For a time the war against Greece went well for Xerxes the Great as his legions marched through Thrace, Macedonia and Thessaly. After a setback at Thermopylae, the Persian army captured and burned Athens. But the defeat of his fleet at the classic battle of Salamis, a favorite among naval historians, forced Xerxes to return home, where he was put to death by the captain of his guards.
A succession of court intrigues brought Darius III to the king's throne in Persepolis in 336 B.C. He was not destined to be called "the Great." As one historian put it, "Cyrus and Darius created Persia, Xerxes inherited it, his successors destroyed it."
The Persian Empire was ripe for plucking. The Greeks, led by Alexander of Macedonia, were on the march eastward. Darius III was no match as statesman or soldier for the youthful Alexander, whom history would know as Alexander the Great. At Granicus, the Greeks lost 115 men, the Persians 20,000. As Alexander pushed deeper into the Persian Empire, Darius marshaled 600,000 warriors, with 600 mules and 300 camels to carry the royal purse. At Issus, 30,000 Greeks methodically destroyed 110,000 Persians when Darius blundered into battle on ground where only a small fraction of his hordes could fight at one time.

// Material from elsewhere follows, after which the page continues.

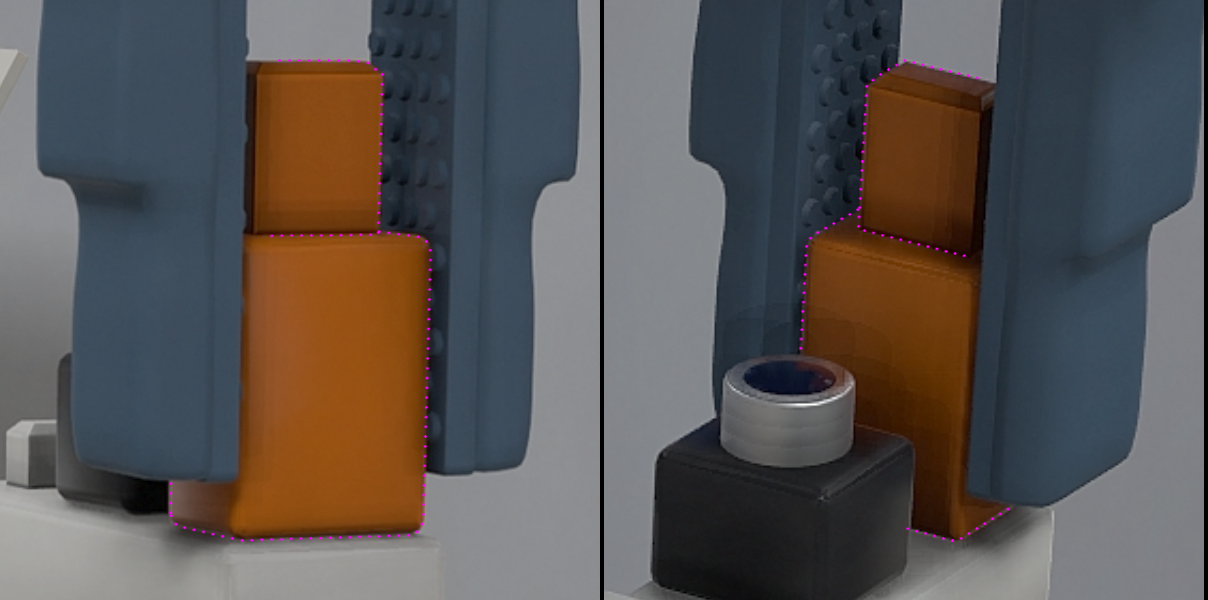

In quick succession Alexander overran Babylon, Jerusalem, Egypt and Tyre. Spurning a peace offer from Darius, he thrust his legions straight into the heart of the Persian Empire—Persepolis. No one knows what prompted Alexander to plunder and burn the splendid palace city. Perhaps it was out of revenge for Xerxes' burning of Athens, or perhaps he ordered it, as Plutarch suggests, to satisfy the whim of a court lady named Tha'is. Whatever the reason, the glories of Persepolis were consumed in flame.
Alexander completed the destruction of Persian power at the battle of Arbela. Once again the superbly trained Greek army, numbering 7,000 cavalry and 40,000 infantry, overwhelmed a Persian force 20 times greater than itself. Darius was lulled by his own generals, and Alexander reorganized Persia into a province of the Macedonian Empire. But Persepolis was never rebuilt.
Alexander died of fever in Babylon just seven years after he ordered the sacking and burning of the Persian palace city. The curtain had fallen on the 200-year drama launched by Cyrus. With its grandeur reduced to solitary columns and fallen sculpture, its halls empty of tribute-bearing envoys from all the known world, Persepolis sleeps away the ages. But modern visitors who come upon the ruins in the mountains of Iran find that even in disarray the once proud capital still stands as impressive testimony to the majesty of that city from a long-ago age of heroes.